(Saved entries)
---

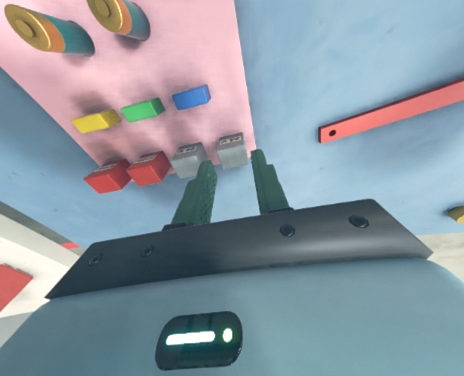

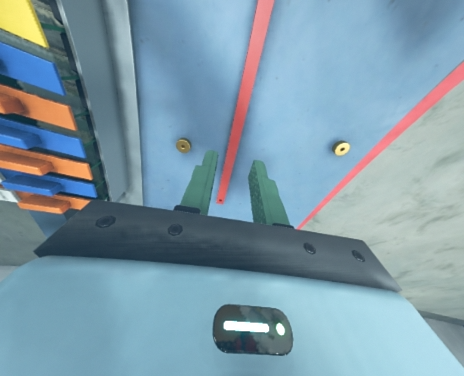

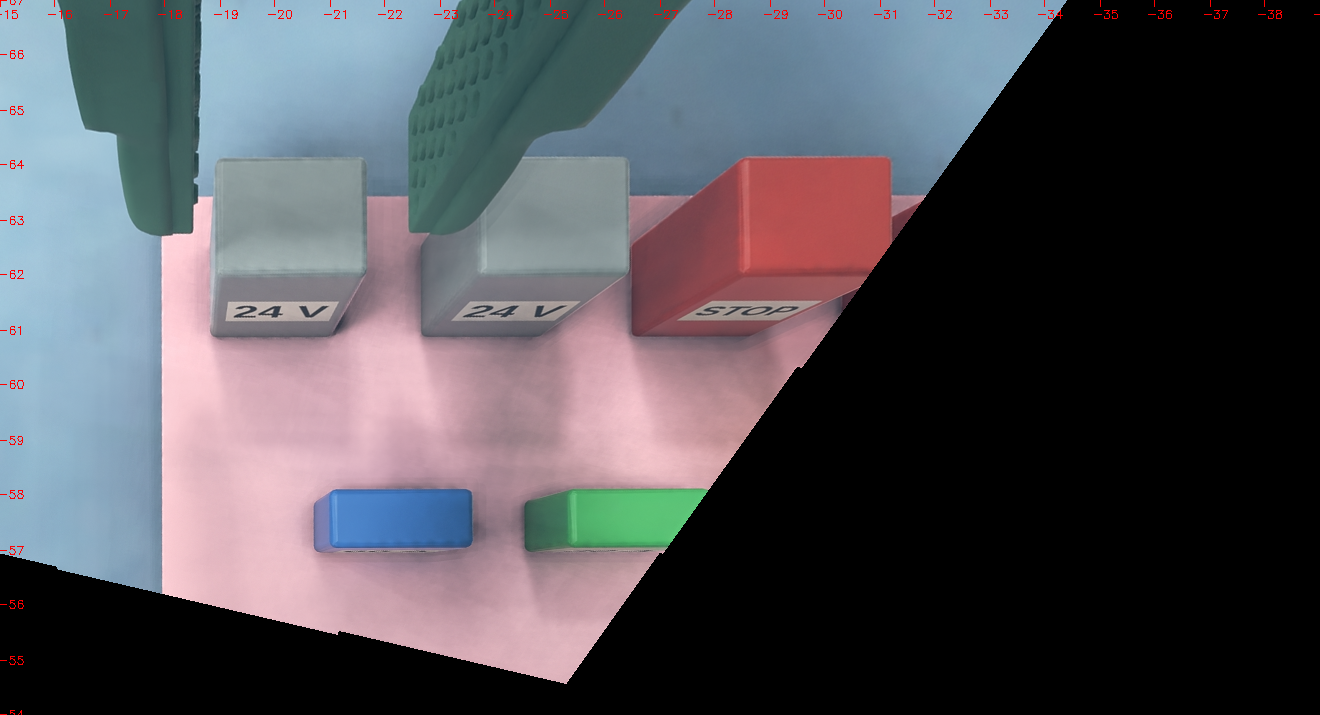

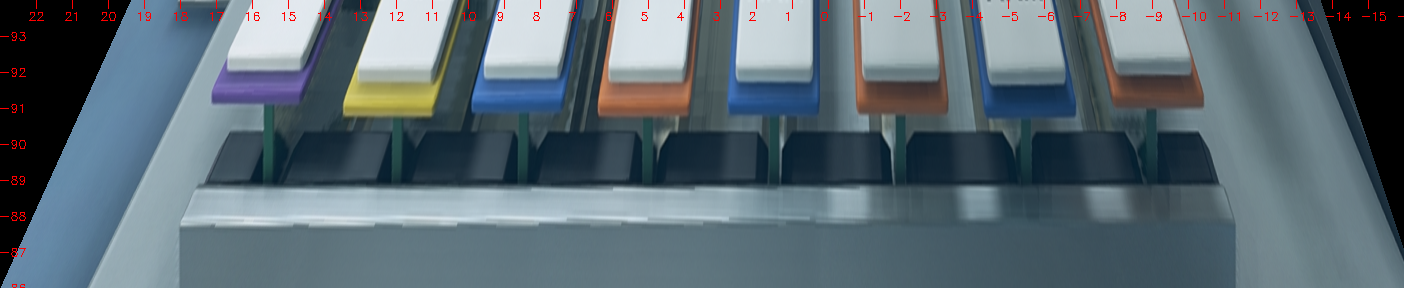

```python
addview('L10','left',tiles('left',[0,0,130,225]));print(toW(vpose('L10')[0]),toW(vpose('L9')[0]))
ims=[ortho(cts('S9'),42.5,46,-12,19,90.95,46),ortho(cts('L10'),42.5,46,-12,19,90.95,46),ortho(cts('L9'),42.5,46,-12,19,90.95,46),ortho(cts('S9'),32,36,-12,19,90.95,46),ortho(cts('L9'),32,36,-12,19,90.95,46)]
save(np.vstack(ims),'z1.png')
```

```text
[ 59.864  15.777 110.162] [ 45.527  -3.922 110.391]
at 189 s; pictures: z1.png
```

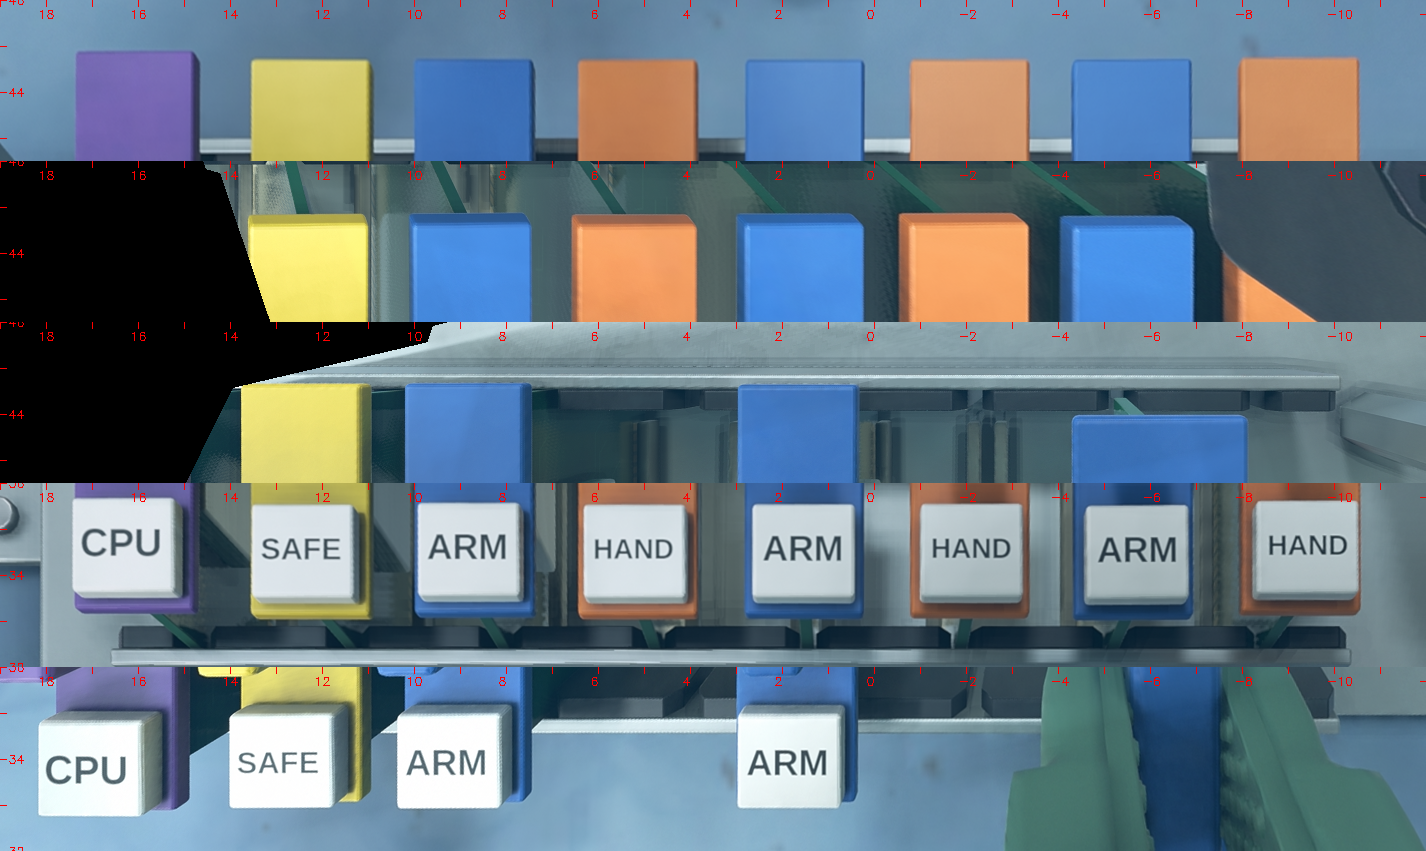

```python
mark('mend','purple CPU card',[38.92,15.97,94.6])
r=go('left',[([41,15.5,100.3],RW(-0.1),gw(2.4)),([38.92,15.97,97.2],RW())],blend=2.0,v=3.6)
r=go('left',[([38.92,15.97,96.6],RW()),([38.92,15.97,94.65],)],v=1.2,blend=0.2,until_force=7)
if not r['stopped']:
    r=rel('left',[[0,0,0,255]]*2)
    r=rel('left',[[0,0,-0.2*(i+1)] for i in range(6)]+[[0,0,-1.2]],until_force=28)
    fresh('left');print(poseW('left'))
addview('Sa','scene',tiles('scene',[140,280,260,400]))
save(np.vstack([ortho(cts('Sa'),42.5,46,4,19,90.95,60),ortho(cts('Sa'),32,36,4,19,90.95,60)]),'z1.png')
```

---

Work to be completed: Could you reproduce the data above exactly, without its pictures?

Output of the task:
```python
addview('L10','left',tiles('left',[0,0,130,225]));print(toW(vpose('L10')[0]),toW(vpose('L9')[0]))
ims=[ortho(cts('S9'),42.5,46,-12,19,90.95,46),ortho(cts('L10'),42.5,46,-12,19,90.95,46),ortho(cts('L9'),42.5,46,-12,19,90.95,46),ortho(cts('S9'),32,36,-12,19,90.95,46),ortho(cts('L9'),32,36,-12,19,90.95,46)]
save(np.vstack(ims),'z1.png')
```

```text
[ 59.864  15.777 110.162] [ 45.527  -3.922 110.391]
at 189 s; pictures: z1.png
```


```python
mark('mend','purple CPU card',[38.92,15.97,94.6])
r=go('left',[([41,15.5,100.3],RW(-0.1),gw(2.4)),([38.92,15.97,97.2],RW())],blend=2.0,v=3.6)
r=go('left',[([38.92,15.97,96.6],RW()),([38.92,15.97,94.65],)],v=1.2,blend=0.2,until_force=7)
if not r['stopped']:
    r=rel('left',[[0,0,0,255]]*2)
    r=rel('left',[[0,0,-0.2*(i+1)] for i in range(6)]+[[0,0,-1.2]],until_force=28)
    fresh('left');print(poseW('left'))
addview('Sa','scene',tiles('scene',[140,280,260,400]))
save(np.vstack([ortho(cts('Sa'),42.5,46,4,19,90.95,60),ortho(cts('Sa'),32,36,4,19,90.95,60)]),'z1.png')
```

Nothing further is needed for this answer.